Sure. Trivial software + heavy marketing seems to be the quickest path to software riches lately.

But that doesn't mean we should make blanket statements that building software is easy. Because it's only easy if the problem you're trying to solve is easy.


The size of a need and the complexity of software for that need tend to be completely unrelated.

People are paying in proportion to the pain/joy you solve, not in proportion to how hard it is to solve that. The difficulty affects only supply - i.e., if you do make it, how large the competition will be.


Sure. If anything they tend to be inversely related. But go build Maya or Ableton Live or Photoshop and get back to me on how "easy" it is to build software.


I,oddly enough, had the opposite.
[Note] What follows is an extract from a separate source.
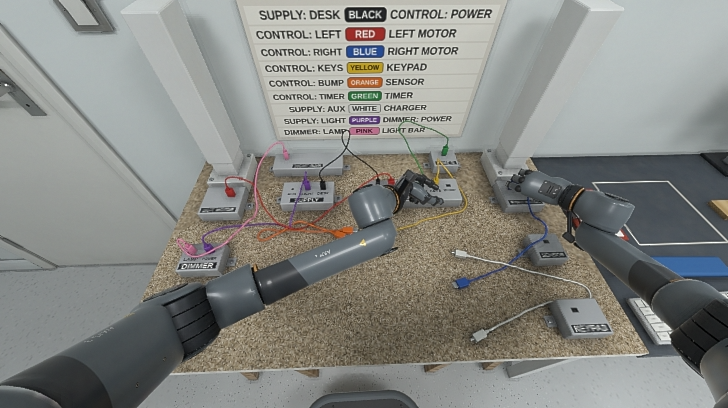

Gave my software out to a few friends (wrote it for myself, as the others in its class sucked), Next thing I know I'm getting 100k d/l a month (paying for overages, fun) - and soon after have a few million users. Never have spent any money on advertising (even though the software DID make it on to a TV show in Denmark a few years later - and magazines, newspapers, etc.) Still getting downloads and new users.

Have also written tons of other stuff that this did NOT happen to :)


The Software was "StationRipper" (still IS StationRipper - first released in 2003. Holy crap, Dec 13 2003!?!?!!??!!? I'm glad I posted this, I had no idea it was almost the 10th anniversary!!!)


"Wrote it for myself, the others in its class sucked" sounds like the key to your success. Poor competition, which is always helpful. A solid understanding of the customers' needs, because you were one of them. And a very large market.


Just curious, what software was this?


I'm currently in between a programmer and a marketing guy in a specific niche. My interpretation is slightly different:

With software, you can find a way to get it to work. Given the right knowledge, you can accomplish your goal. (Assuming a goal that other people of similar skill have achieved it, and not proving P=NP type stuff.)

With marketing, even if you do everything "right", there's still a huge chance at failure. Being experienced, knowledgeable, and focused doesn't mean you'll accomplish what you set out to do.

I think it's related to the fact that you control software when you write code. Marketing has so much outside of your control that even doing everything right still only results in a < 100% success rate.